Dirichlet Mechanism for Differentially Private KL Divergence Minimization

TL;DR

This paper introduces a Rénnyi differential privacy algorithm using the Dirichlet mechanism for minimizing KL divergence, providing theoretical guarantees and demonstrating improved performance over traditional mechanisms in real-world tasks.

Contribution

It proposes a novel RDP algorithm employing the Dirichlet mechanism for KL divergence minimization and establishes theoretical bounds on its performance.

Findings

The Dirichlet mechanism outperforms Gaussian and Laplace mechanisms in experiments.

Theoretical tail bounds on KL divergence are derived.
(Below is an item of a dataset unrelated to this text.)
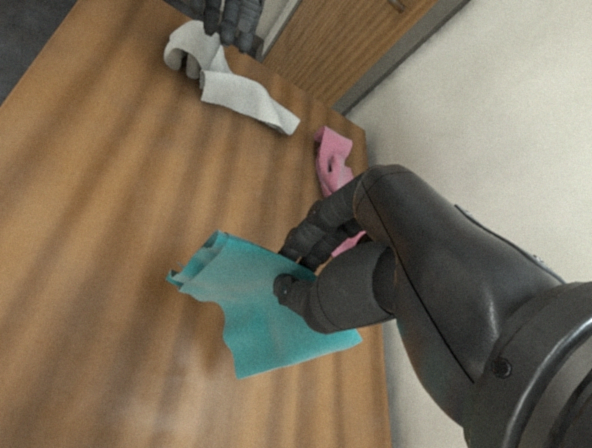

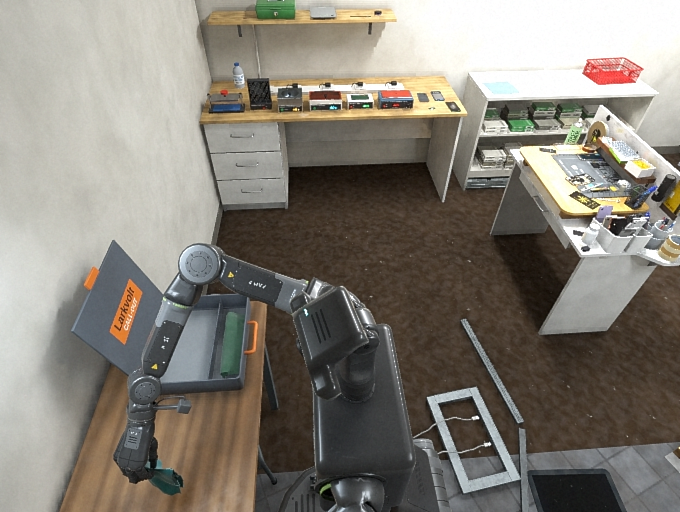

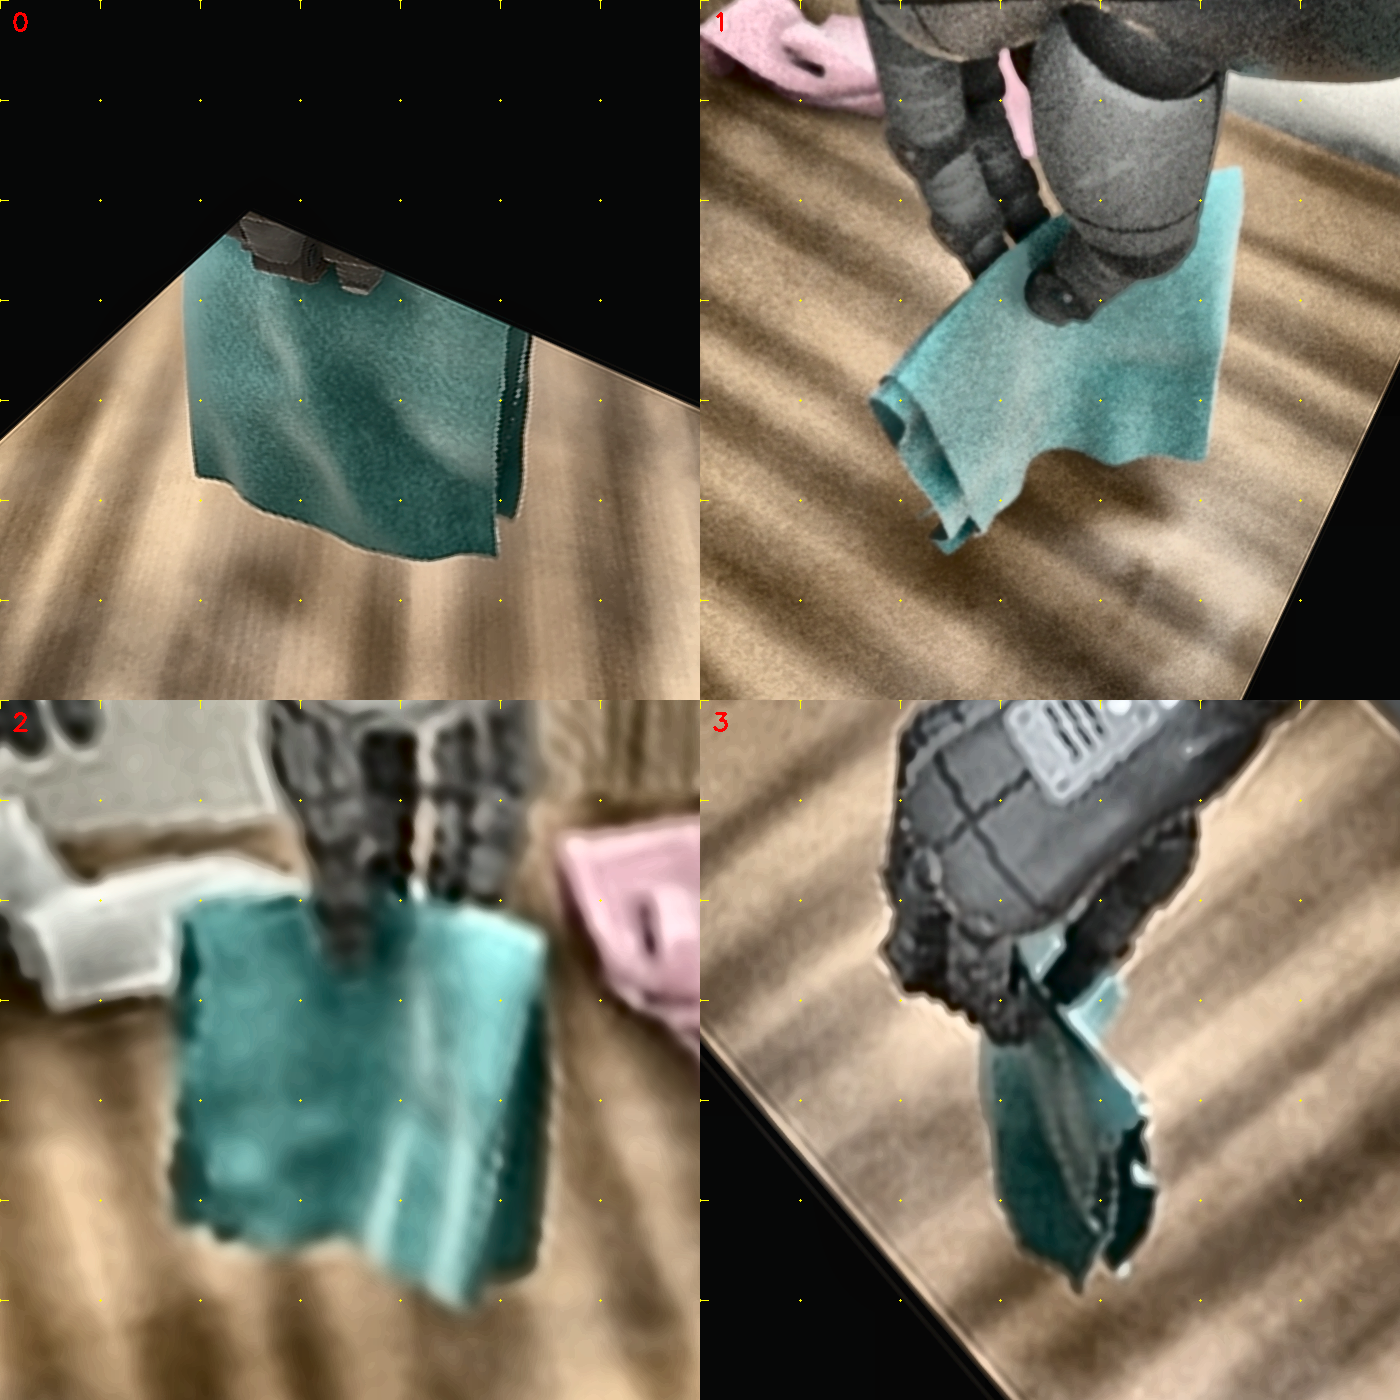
Sample complexity lower bounds are established.

Abstract

Given an empirical distribution $f(x)$ of sensitive data $x$, we consider the task of minimizing $F(y) = D_{\text{KL}} (f(x)\Vert y)$ over a probability simplex, while protecting the privacy of $x$. We observe that, if we take the exponential mechanism and use the KL divergence as the loss function, then the resulting algorithm is the Dirichlet mechanism that outputs a single draw from a Dirichlet distribution. Motivated by this, we propose a R\'enyi differentially private (RDP) algorithm that employs the Dirichlet mechanism to solve the KL divergence minimization task. In addition, given $f(x)$ as above and $\hat{y}$ an output of the Dirichlet mechanism, we prove a probability tail bound on $D_{\text{KL}} (f(x)\Vert \hat{y})$, which is then used to derive a lower bound for the sample complexity of our RDP algorithm. Experiments on real-world datasets demonstrate advantages of our algorithm over Gaussian and Laplace mechanisms in supervised classification and maximum likelihood estimation.